Native cultures have been taking psychedelic chemicals for recreational and religious purposes for thousands of years. One of which, N, N-dimethyltryptamine (DMT) is reported to create intense visual experiences that include phenomena such as meeting other ‘beings’, having information or future events revealed to the user, and changes in their perception of the divine as reported by a survey from Johns Hopkins Center for Psychedelic Research.
Johns Hopkins Medical School, one of the principle American institutes tracking the statistics of COVID-19 in America, is renowned for being the first medical school to conduct broad extensive research on the medical capacity of various psychedelic compounds.
Their research, led by Dr. Roland Griffiths, has produced several treatments for anxiety disorders such as PTSD, chronic anxiety, treatment-resistant depression, and others. The compounds studied have included psilocybin derived from mushrooms, MDMA, LCD, ketamine, and now DMT.
Their 2006 finding on the safety and enduring beneficial effects of just a single dose psilocybin is widely recognized as a landmark study that renewed interest in the field world-wide.
Lift-changing
A recent publication by John Hopkins’ Alan Davis and Roland Griffiths in the Journal of Psychopharmacology involved the survey of 2,500 reported users of the compound DMT. The questions related specifically to the participants’ most-notable “entity encounters” during their experiences on DMT, one of the widest-reported phenomenon associated with the compound, and that involves the encountering of a being of some sort, which is perceived as conscious and intelligent.

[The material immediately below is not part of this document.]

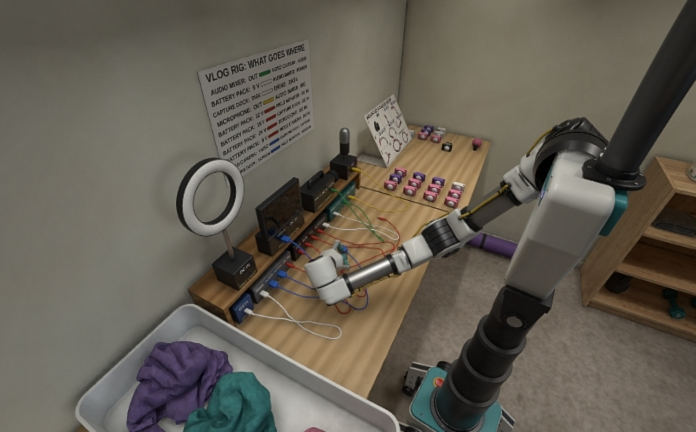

Respondents noted the senses most involved in the experience, which normally lasts about 30 minutes, were sight and extrasensory – described as emotional intuition, telepathy, etc.

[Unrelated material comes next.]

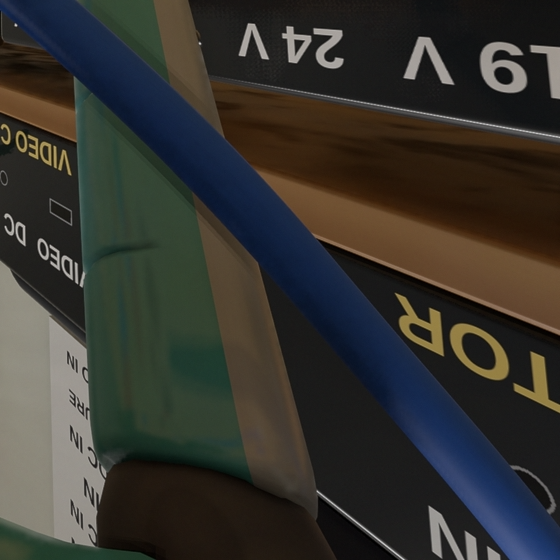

“Most respondents reported that the entity had the attributes of being conscious, intelligent and benevolent. Almost three quarters of participants reported believing that the entity continued to exist after the encounter. The vast majority of participants attributed subsequent positive changes in life satisfaction (89%) and purpose (82%),” reads the study.
“That we have the capacity and are biologically predisposed for these experiences with psychedelics suggests that this may be an evolutionarily conserved process in which we are wired to detect sentient others. Historically, such a predisposition would have a significant survival value in hostile environments,” says senior author Griffiths.
Changes in emotional reactions and thinking are also commonly reported following DMT-inhalation, and 80% of people said their “fundamental perception of reality” had changed, and “more-than half” of the participants noted that while they had been atheists before, they no longer would claim to be after.
“Although we need to do more research in order to understand how these entity encounters exert positive changes in people’s lives, it’s possible that the metaphysical shock from questioning one’s worldview occasioned by these vivid, unusual experiences may play an important role in the enduring positive life changes in attitudes, moods and behavior they inspire,” says lead author Alan Davis, Ph.D., a part-time adjunct assistant professor of psychiatry and behavioral sciences.
5% of those surveyed described negative experiences and undesirable changes in life-satisfaction after taking the DMT, and Griffiths notes it’s important that research on the compound be done with “caution” because the effects described would be on the psychotic end of mental experiences.